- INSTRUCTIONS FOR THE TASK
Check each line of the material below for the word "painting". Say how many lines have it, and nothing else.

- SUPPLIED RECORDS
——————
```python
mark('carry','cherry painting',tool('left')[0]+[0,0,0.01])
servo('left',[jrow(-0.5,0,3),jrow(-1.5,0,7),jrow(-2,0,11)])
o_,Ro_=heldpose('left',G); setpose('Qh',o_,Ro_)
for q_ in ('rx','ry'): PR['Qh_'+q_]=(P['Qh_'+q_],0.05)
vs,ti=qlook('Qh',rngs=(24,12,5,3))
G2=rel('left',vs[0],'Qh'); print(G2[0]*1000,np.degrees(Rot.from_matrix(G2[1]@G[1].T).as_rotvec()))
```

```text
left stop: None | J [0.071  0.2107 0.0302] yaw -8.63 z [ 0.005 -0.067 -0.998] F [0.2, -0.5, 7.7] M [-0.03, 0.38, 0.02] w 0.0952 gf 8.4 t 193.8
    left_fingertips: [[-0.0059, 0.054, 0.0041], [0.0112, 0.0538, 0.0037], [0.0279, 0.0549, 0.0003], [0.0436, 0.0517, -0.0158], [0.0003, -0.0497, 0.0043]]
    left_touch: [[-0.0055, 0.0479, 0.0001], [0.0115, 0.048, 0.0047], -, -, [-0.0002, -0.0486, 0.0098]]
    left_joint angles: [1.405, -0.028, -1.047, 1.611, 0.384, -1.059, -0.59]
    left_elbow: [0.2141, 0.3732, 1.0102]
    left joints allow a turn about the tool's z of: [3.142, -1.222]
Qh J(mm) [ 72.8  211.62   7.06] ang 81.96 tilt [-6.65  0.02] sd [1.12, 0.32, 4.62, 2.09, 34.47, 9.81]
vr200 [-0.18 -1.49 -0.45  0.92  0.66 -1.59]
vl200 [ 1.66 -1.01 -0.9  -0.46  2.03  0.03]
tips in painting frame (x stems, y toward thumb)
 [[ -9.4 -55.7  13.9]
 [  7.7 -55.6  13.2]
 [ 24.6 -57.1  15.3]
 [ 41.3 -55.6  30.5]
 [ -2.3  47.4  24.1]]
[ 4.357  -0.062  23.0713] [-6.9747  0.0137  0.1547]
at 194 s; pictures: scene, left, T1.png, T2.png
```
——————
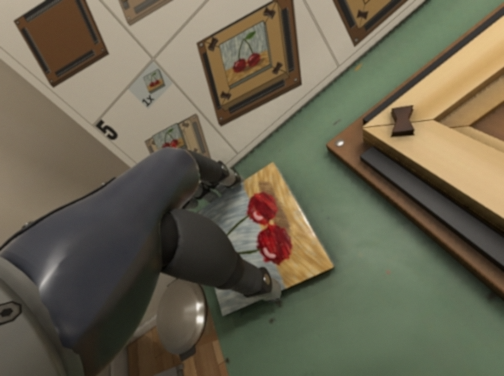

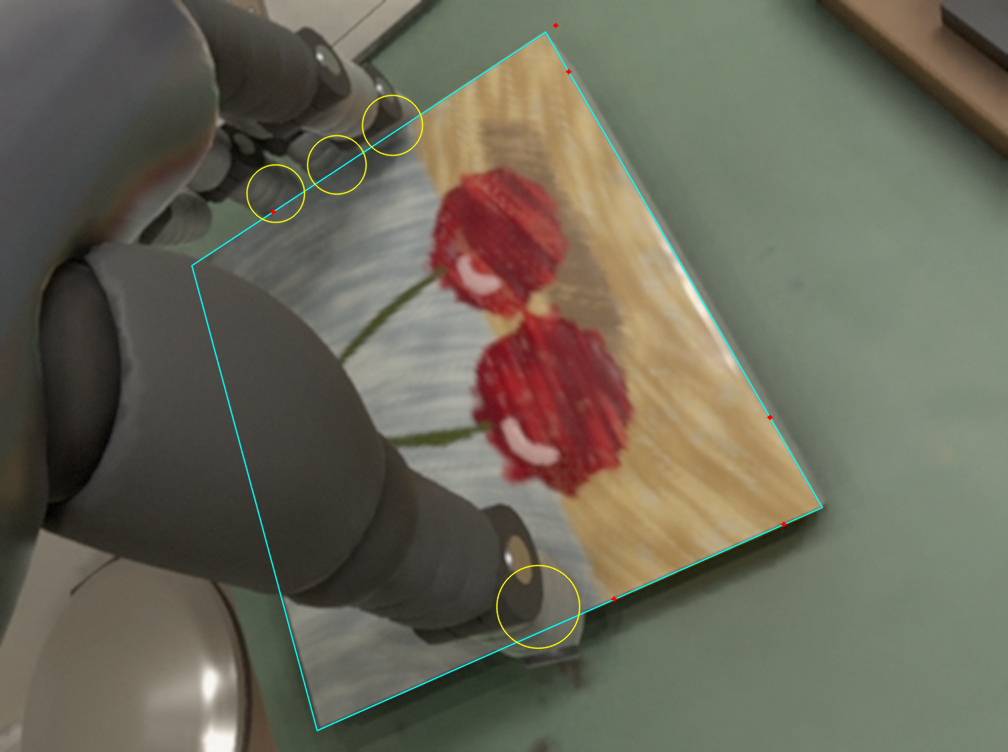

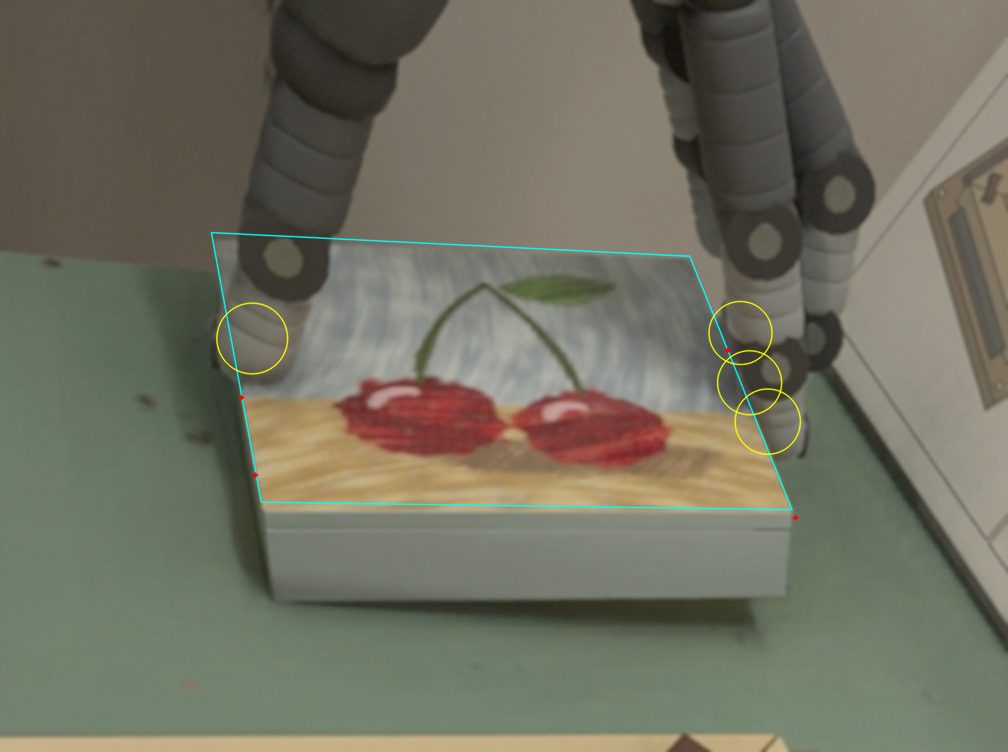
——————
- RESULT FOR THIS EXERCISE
2